American institutions
We live in interesting times, but I've often wondered what it would have been like to be alive for the dawn of politics, for our first encounters with one another when we started to make rules that would help hunting and trading and fishing and fornicating and building happen smoothly. I wonder what it would have been like to be there for the birth of our first institutions, "a custom, practice, or law that is accepted and used by many people," as Merriam-Webster would have it. Marriage, government, religion, banks — these are the great sandstone blocks of rule and repetition upon which towering civilizations are built.

And yet in the year 2016, most members of the American civilization don't trust that the building blocks are sound. According to Gallup, Americans' average confidence in 14 institutions is at only 32 percent. It is perhaps no coincidence that the country just elected Donald Trump to be president, choosing a Washington outsider with no experience in politics who ran on a platform of basically doing everything differently from how it's being done now.
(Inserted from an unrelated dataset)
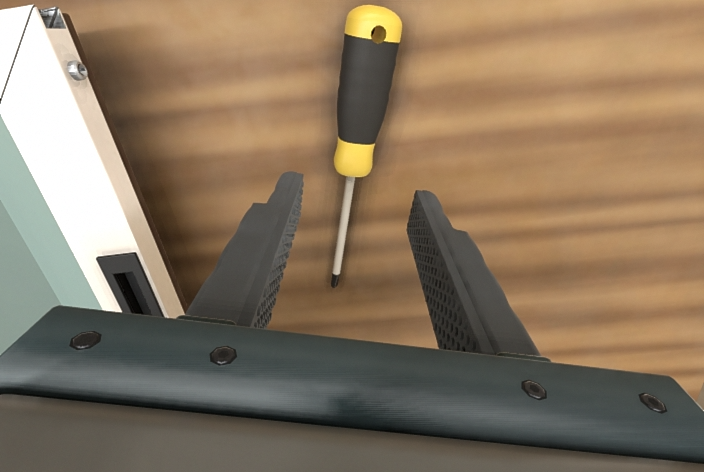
Trump's victory is due to many factors, but his campaign messaging was undeniably in tune with a note of fundamental disillusionment that has been played by the American public for a decade. Starting around 2007, confidence in institutions cratered, due in no small part to the worldwide financial crisis. In 2006, 49 percent of Americans had "a great deal" or "quite a lot" of confidence in banks. By the next year it was only 41 percent, and in 2016 that number is a mere 27 percent.

Trump's vows to eschew the interests of corporate America were nestled beside his feeding of an already-there distrust of media. When Gallup first asked Americans about their trust of newspapers in 1973, 39 percent said they had a great deal of trust in them and by 1979, that number reached a high of 51 percent. In 2000, trust was at 37 percent, but by 2005, in the midst of the wars in Iraq and Afghanistan, and following revelations that Saddam Hussein had had no weapons of mass destruction, trust was at 28 percent. The numbers have mostly slid since then, and in 2016, only 20 percent of Americans said they trust newspapers. Trust in television news has charted much the same course, and it fares only slightly better in 2016, with 21 percent trust.

American trust
For conservatives, Trump's messaging of an election being rigged in part by a liberal-leaning media rang especially true. Back in March, I wrote about Trump's rise and talked to Matt Mayer, who runs Opportunity Ohio, a conservative think tank based in Dublin, Ohio. He traced the rise of conservative news sites such as Free Republic and TheBlaze to Bush-era coverage of politics.

"I think on the right we've been ignoring the mainstream media for years," Mayer said. "I think the real break was Rathergate. The view was that Dan Rather truly tried to alter the election by hitting Bush with that National Guard stuff, and I think that's when the right finally said, 'That's it.'"

But it's not just media and finance that have come up short lately in the American public's eyes. The Irish poet Seamus Heaney wrote in 1975: "The times are out of joint/But I incline as much to rosary beads/As to the jottings and analyses/Of politicians and newspapermen/Who've scribbled down the long campaign." These days, the inclination to rosary beads is far less likely in America following a turbulent election season; only 41 percent of Americans say they trust organized religion, down from 52 percent in 2006 and from 65 percent in 1973, when the question was first asked.

The erosion of trust does not stop with God, bankers, or journalists. A 2015 Pew study found that only 19 percent of Americans trust the federal government always or most of the time. We as a country have less faith in the medical system than we once did — trust was at 80 percent in 1973, and in 2016 it is 39 percent. Pew found more trust from Americans in medicine than Gallup did — 84 percent said they had at least a "fair" amount of trust in medical scientists — but trust in scientific findings has taken on a political tinge. A Pew study released in October found that only 15 percent of conservative Republicans thought that climate scientists could be trusted to give accurate information on the causes of climate change, while 70 percent of liberal Democrats trusted them. Thirty-two percent of moderate Republicans and 45 percent of moderate Democrats felt the same way.

The causes of such systemic distrust of our systems are various. Some are unknowable. But the sentiment is real and at this point, long-standing. Trump did not so much conjure a dark view of America's direction as tap into reserves that have lain deep and been sporadically voiced, sometimes so outside institutional confines as to be ignored. What remains to be seen now is whether the election of a man promising wholesale change will restore any faith.